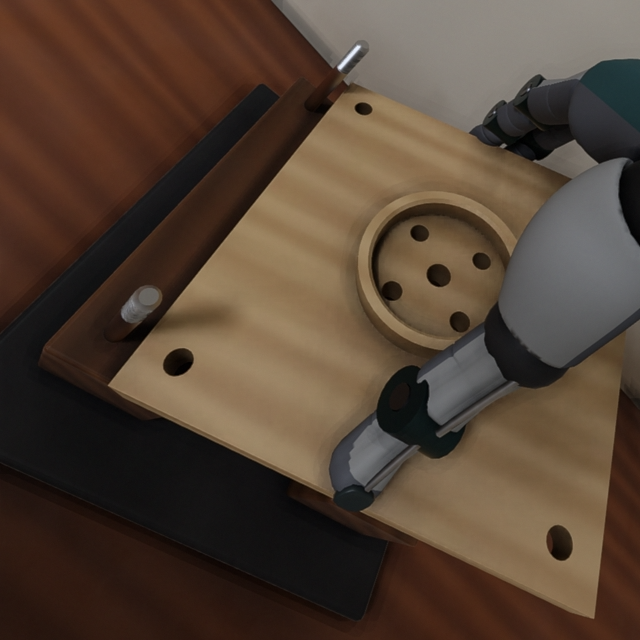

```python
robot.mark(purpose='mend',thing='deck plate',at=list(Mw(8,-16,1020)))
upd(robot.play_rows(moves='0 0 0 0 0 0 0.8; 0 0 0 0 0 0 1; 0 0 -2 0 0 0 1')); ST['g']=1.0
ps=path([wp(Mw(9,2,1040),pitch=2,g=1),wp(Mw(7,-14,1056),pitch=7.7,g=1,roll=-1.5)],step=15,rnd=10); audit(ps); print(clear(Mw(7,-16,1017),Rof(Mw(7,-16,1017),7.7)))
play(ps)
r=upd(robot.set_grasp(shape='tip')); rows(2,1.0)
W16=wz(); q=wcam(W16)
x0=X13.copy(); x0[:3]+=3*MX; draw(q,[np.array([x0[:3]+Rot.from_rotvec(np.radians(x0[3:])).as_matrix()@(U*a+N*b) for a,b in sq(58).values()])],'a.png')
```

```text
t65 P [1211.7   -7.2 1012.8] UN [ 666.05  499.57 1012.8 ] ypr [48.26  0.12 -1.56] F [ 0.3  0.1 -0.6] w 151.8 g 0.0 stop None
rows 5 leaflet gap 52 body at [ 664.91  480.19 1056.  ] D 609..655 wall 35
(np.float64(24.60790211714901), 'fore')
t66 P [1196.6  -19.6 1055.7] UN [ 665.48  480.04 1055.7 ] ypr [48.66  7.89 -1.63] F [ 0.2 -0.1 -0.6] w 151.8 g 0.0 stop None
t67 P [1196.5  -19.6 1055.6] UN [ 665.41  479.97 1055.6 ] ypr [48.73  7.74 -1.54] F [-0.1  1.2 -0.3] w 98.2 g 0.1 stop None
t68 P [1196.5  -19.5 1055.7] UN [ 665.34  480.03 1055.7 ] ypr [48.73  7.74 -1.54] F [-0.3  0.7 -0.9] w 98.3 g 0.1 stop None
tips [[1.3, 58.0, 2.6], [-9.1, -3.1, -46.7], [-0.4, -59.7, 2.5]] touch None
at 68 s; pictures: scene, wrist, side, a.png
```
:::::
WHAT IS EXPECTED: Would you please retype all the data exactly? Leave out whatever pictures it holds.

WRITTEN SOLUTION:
```python
robot.mark(purpose='mend',thing='deck plate',at=list(Mw(8,-16,1020)))
upd(robot.play_rows(moves='0 0 0 0 0 0 0.8; 0 0 0 0 0 0 1; 0 0 -2 0 0 0 1')); ST['g']=1.0
ps=path([wp(Mw(9,2,1040),pitch=2,g=1),wp(Mw(7,-14,1056),pitch=7.7,g=1,roll=-1.5)],step=15,rnd=10); audit(ps); print(clear(Mw(7,-16,1017),Rof(Mw(7,-16,1017),7.7)))
play(ps)
r=upd(robot.set_grasp(shape='tip')); rows(2,1.0)
W16=wz(); q=wcam(W16)
x0=X13.copy(); x0[:3]+=3*MX; draw(q,[np.array([x0[:3]+Rot.from_rotvec(np.radians(x0[3:])).as_matrix()@(U*a+N*b) for a,b in sq(58).values()])],'a.png')
```

```text
t65 P [1211.7   -7.2 1012.8] UN [ 666.05  499.57 1012.8 ] ypr [48.26  0.12 -1.56] F [ 0.3  0.1 -0.6] w 151.8 g 0.0 stop None
rows 5 leaflet gap 52 body at [ 664.91  480.19 1056.  ] D 609..655 wall 35
(np.float64(24.60790211714901), 'fore')
t66 P [1196.6  -19.6 1055.7] UN [ 665.48  480.04 1055.7 ] ypr [48.66  7.89 -1.63] F [ 0.2 -0.1 -0.6] w 151.8 g 0.0 stop None
t67 P [1196.5  -19.6 1055.6] UN [ 665.41  479.97 1055.6 ] ypr [48.73  7.74 -1.54] F [-0.1  1.2 -0.3] w 98.2 g 0.1 stop None
t68 P [1196.5  -19.5 1055.7] UN [ 665.34  480.03 1055.7 ] ypr [48.73  7.74 -1.54] F [-0.3  0.7 -0.9] w 98.3 g 0.1 stop None
tips [[1.3, 58.0, 2.6], [-9.1, -3.1, -46.7], [-0.4, -59.7, 2.5]] touch None
at 68 s; pictures: scene, wrist, side, a.png
```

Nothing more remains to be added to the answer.